Choudary and Yahya belong to the extremist Islamic group Al-Muhajiroun, and though they speak for only a tiny fraction of Britain's 2 million Muslims, their views received grim publicity last week with the news that three British-born Muslims had been killed in Kabul — allegedly in a U.S. bombing raid on a Taliban compound — after volunteering for the jihad.

The deaths of the three young men shocked their families. In Crawley, an industrial town 53 km south of London, the mother of Yasir Khan, 28, insisted her son had gone to Pakistan for humanitarian work. In Luton, 55 km north of London, the parents of computer engineering student Afzal Munir and taxi driver Aftab Manzoor, both 25, weren't aware the two had joined up. Both lived with their parents in modest, semidetached suburban houses in this quiet town that is home to 22,000 Muslims.

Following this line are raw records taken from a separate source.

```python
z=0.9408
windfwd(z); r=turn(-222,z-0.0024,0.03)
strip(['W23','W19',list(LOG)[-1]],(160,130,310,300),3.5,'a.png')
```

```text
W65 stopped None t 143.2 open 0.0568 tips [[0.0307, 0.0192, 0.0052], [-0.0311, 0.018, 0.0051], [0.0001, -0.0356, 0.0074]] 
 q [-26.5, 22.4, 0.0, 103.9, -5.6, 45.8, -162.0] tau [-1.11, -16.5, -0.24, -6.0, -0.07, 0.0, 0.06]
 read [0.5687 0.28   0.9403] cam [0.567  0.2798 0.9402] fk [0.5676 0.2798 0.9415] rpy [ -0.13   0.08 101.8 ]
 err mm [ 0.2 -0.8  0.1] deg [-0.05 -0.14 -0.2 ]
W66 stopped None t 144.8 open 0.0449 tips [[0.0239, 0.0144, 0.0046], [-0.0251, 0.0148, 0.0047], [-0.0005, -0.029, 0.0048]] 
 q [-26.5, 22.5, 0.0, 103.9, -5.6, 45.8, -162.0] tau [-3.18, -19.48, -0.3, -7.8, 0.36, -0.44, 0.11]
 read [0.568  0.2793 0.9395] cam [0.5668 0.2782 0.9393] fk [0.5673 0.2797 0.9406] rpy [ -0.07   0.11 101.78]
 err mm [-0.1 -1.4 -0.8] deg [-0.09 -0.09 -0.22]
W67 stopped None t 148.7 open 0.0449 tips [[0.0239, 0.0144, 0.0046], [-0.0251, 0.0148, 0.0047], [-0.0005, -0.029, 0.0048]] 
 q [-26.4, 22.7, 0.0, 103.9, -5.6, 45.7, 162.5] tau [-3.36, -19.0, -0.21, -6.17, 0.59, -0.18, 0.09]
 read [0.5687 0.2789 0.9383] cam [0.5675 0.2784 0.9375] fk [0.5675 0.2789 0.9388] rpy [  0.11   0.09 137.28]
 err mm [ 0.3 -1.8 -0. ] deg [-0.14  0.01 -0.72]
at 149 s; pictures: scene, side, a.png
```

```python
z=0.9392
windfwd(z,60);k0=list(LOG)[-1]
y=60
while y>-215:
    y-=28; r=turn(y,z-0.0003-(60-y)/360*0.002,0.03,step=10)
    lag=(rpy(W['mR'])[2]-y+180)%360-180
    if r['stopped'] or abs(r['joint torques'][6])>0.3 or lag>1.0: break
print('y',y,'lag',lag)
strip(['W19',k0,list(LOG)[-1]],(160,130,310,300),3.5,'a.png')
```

At Luton's Central Mosque, the talk was all about the deaths of the two unassuming young men. Retired shopkeeper Muhammad Sulaiman, president of the mosque, disapproved of their act — "I live in Britain. If we fight, we fight for Britain" — and said that his religion insisted on permission from a man's wife or parents before joining a jihad. But younger men like taxi driver Shoked Malik, 29, reserved their criticism for the Americans: "They didn't bomb Northern Ireland over the terrorists there, so why Afghanistan?"

The idea of Britons fighting for the Taliban has hit a national nerve. Many Muslims in the U.K. are loudly anti-American and highly critical of the bombing in Afghanistan. In a poll of 500 London Muslims of Pakistani origin aged 20 to 45, the Asian radio station Sunrise found that 79% did not support Britain's participation in the war, 98% said they would not fight for the country, but 48% said they would take up arms for Islam.

Al-Muhajiroun is capitalizing on this anger. The organization's leaders claim it is not a recruiting agency, but they don't discourage anyone from joining the jihad. True Muslims "love death [for the cause] more than we love our life," says Yahya. The group had been saying for weeks that Britons were flocking to the bin Laden cause, much as Jewish youths went to Tel Aviv in 1967 to fight in the Arab-Israeli war. In Lahore last week a spokesman — British university graduate Abu Ibrahim — put the numbers at between 600 and 700. Few, however, believed such claims. British authorities speculated that volunteers probably amounted to a few dozen. Conservative peer Norman Tebbit suggested that it would be treason for British citizens to take up arms against Anglo-American forces. Defence Secretary Geoff Hoon warned that those who did fight for the Taliban might face prosecution should they return.